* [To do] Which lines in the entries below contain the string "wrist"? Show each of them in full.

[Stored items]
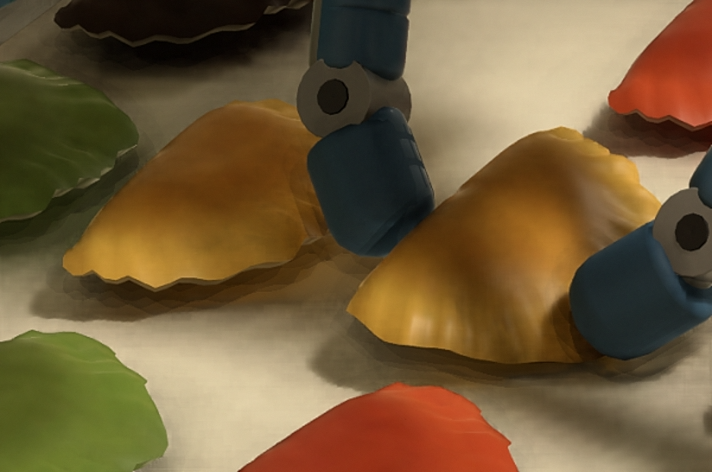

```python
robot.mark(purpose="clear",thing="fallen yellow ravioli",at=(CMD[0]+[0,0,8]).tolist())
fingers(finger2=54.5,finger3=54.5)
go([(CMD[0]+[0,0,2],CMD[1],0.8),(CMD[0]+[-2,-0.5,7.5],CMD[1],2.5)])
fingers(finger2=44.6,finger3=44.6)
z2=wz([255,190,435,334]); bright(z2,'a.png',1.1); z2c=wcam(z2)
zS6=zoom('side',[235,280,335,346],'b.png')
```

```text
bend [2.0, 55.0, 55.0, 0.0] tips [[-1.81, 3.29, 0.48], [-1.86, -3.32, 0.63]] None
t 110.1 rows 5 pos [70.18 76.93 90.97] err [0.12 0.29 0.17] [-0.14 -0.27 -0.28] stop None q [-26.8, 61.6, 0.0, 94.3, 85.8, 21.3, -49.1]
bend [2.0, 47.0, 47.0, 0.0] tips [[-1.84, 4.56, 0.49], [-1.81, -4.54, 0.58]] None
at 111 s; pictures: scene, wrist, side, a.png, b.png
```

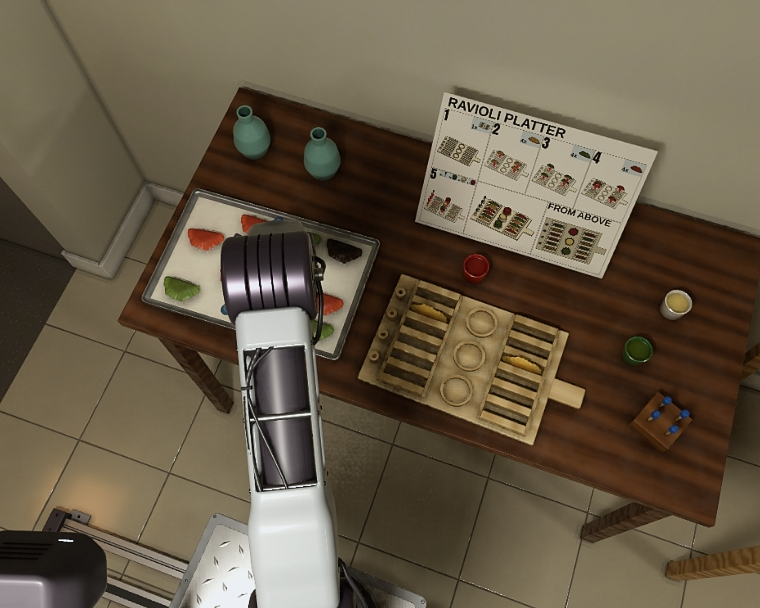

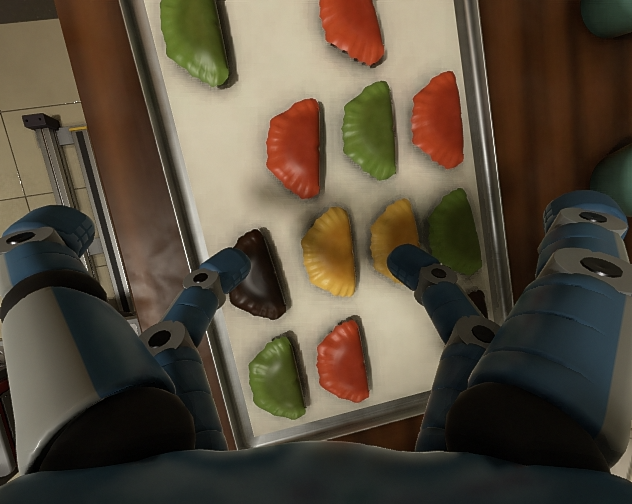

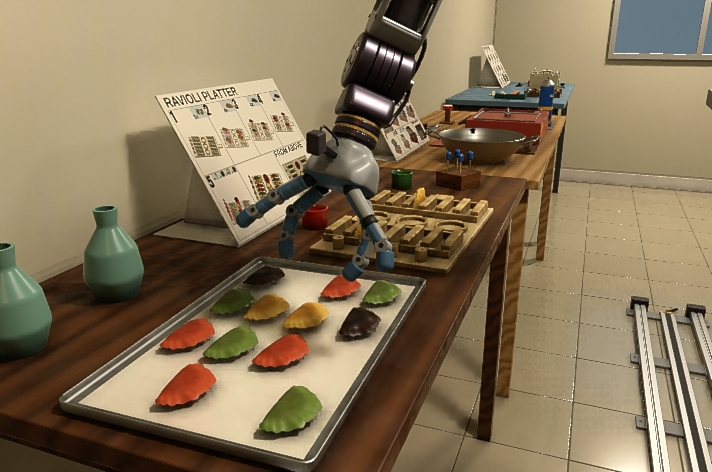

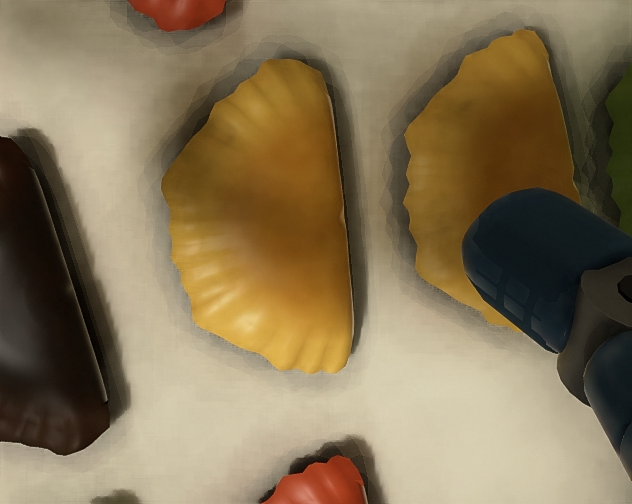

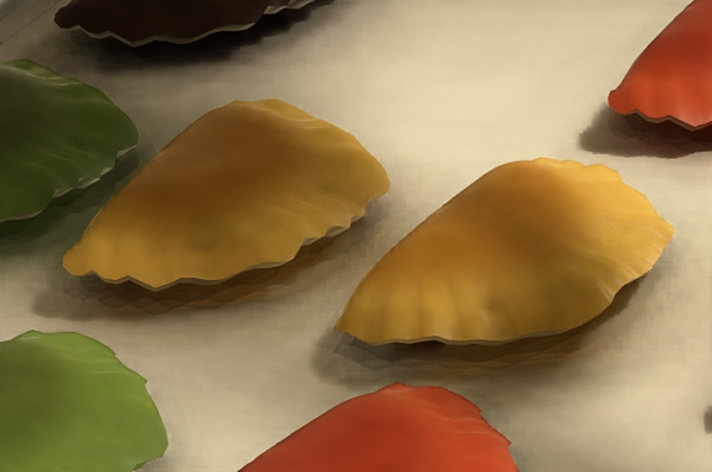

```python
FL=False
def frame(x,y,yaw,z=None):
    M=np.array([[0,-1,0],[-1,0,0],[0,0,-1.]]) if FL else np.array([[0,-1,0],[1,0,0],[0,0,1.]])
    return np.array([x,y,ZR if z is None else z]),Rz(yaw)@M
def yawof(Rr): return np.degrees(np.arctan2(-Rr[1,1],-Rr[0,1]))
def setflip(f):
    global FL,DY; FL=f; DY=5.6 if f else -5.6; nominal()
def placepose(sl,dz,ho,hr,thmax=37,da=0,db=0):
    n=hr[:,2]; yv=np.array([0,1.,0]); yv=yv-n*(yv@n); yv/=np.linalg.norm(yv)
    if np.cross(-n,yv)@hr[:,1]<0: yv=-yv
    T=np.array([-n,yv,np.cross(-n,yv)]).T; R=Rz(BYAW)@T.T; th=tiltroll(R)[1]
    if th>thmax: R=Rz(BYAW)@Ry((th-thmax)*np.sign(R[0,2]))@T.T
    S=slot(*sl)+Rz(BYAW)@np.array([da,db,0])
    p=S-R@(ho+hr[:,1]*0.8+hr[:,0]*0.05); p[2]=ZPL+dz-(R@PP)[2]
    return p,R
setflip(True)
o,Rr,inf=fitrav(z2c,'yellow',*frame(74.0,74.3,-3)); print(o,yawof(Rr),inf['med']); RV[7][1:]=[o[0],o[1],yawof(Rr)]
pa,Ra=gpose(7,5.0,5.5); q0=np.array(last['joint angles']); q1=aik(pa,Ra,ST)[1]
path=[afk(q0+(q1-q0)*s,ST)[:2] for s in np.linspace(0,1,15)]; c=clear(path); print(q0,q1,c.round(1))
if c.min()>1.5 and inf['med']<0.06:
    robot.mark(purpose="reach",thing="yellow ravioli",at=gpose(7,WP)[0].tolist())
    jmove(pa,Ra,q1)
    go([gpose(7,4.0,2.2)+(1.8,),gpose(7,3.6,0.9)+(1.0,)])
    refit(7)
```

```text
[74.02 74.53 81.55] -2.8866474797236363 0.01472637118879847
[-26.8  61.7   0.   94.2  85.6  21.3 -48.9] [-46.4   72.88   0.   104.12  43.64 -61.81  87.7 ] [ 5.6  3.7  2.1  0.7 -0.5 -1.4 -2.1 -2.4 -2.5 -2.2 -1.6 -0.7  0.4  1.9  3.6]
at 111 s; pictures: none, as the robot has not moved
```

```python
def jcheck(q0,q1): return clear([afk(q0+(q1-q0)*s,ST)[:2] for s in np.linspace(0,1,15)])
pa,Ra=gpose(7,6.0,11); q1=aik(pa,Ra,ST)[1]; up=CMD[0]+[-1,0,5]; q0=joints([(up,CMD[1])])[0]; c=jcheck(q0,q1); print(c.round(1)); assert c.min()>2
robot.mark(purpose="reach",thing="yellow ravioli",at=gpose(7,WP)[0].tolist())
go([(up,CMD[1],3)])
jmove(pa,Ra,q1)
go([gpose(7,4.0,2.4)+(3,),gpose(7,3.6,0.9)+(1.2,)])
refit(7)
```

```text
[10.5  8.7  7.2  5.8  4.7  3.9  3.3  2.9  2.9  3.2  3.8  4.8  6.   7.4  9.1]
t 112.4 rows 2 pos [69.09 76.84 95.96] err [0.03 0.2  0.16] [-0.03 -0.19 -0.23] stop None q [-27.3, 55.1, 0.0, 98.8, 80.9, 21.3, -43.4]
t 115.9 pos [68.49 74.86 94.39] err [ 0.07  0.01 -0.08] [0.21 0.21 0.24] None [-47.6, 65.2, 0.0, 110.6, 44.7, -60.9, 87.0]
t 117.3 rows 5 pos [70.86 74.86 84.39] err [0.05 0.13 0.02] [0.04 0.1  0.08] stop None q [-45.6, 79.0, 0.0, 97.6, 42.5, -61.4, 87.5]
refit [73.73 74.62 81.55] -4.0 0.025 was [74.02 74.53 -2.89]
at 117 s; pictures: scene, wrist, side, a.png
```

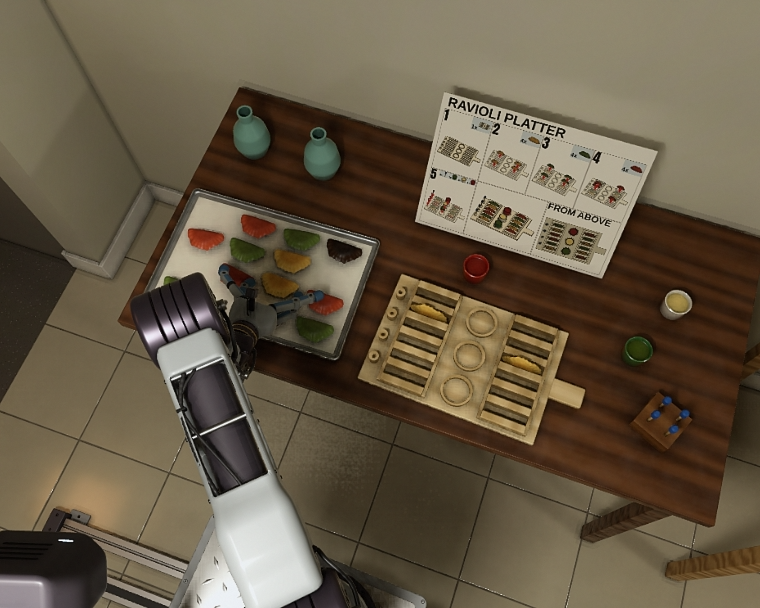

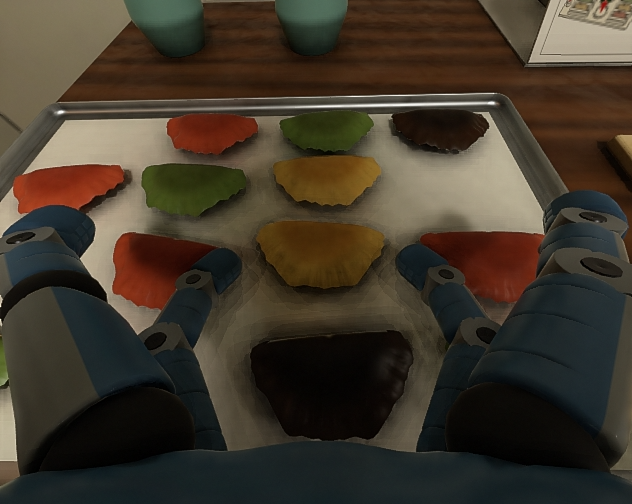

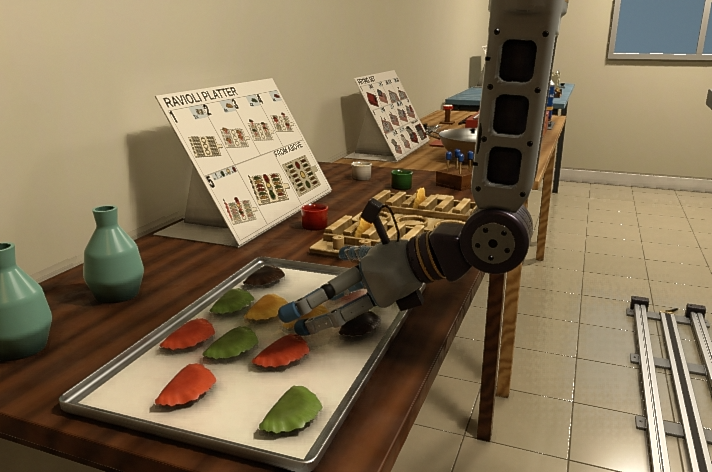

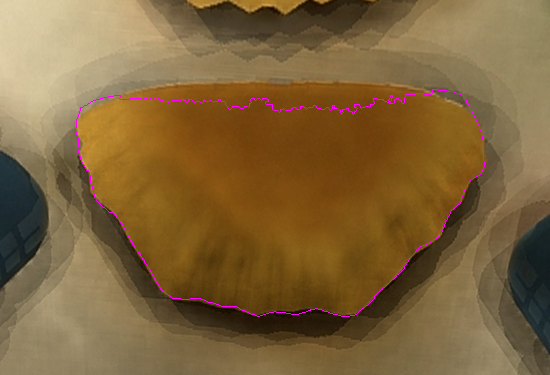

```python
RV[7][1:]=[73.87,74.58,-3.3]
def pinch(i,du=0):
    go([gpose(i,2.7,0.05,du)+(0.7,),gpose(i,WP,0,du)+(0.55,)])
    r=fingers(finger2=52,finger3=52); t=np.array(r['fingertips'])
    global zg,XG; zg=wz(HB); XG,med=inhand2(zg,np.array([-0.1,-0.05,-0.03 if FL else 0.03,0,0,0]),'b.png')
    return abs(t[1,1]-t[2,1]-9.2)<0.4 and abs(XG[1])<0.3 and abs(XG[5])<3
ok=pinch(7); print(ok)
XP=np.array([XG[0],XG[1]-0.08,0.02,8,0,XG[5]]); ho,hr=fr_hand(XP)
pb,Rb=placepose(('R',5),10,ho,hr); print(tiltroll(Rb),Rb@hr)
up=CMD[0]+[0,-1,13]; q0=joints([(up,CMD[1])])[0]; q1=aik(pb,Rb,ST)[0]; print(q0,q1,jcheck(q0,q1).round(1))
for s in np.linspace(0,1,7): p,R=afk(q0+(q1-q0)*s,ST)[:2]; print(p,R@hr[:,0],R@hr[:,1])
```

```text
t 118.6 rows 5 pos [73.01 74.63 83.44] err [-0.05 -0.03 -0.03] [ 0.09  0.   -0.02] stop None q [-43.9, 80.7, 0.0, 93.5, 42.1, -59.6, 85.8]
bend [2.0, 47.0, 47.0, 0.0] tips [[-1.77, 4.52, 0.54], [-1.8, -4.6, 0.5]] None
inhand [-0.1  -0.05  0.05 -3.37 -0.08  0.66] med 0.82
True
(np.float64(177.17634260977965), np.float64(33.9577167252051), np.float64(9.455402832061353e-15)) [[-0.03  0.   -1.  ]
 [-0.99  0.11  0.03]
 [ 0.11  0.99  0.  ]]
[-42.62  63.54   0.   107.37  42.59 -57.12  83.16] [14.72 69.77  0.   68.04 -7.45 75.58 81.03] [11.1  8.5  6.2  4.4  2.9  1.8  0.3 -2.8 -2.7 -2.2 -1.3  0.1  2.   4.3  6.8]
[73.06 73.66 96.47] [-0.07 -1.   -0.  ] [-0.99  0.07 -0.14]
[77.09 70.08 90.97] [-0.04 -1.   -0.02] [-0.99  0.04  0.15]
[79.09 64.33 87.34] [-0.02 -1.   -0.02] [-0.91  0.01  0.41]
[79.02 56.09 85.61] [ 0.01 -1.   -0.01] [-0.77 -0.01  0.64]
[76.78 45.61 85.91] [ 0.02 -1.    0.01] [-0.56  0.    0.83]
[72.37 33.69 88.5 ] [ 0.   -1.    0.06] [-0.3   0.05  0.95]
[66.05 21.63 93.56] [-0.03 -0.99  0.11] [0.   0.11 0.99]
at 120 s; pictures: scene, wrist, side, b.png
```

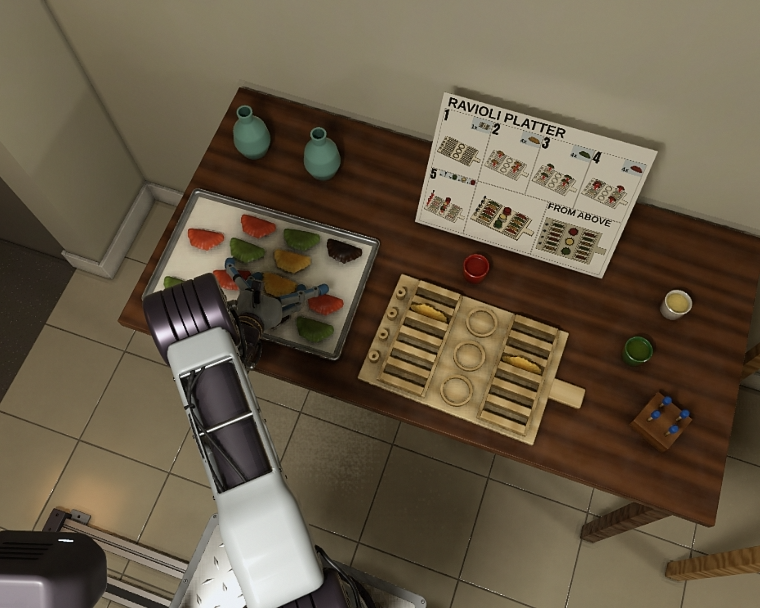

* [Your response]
at 111 s; pictures: scene, wrist, side, a.png, b.png
at 117 s; pictures: scene, wrist, side, a.png
at 120 s; pictures: scene, wrist, side, b.png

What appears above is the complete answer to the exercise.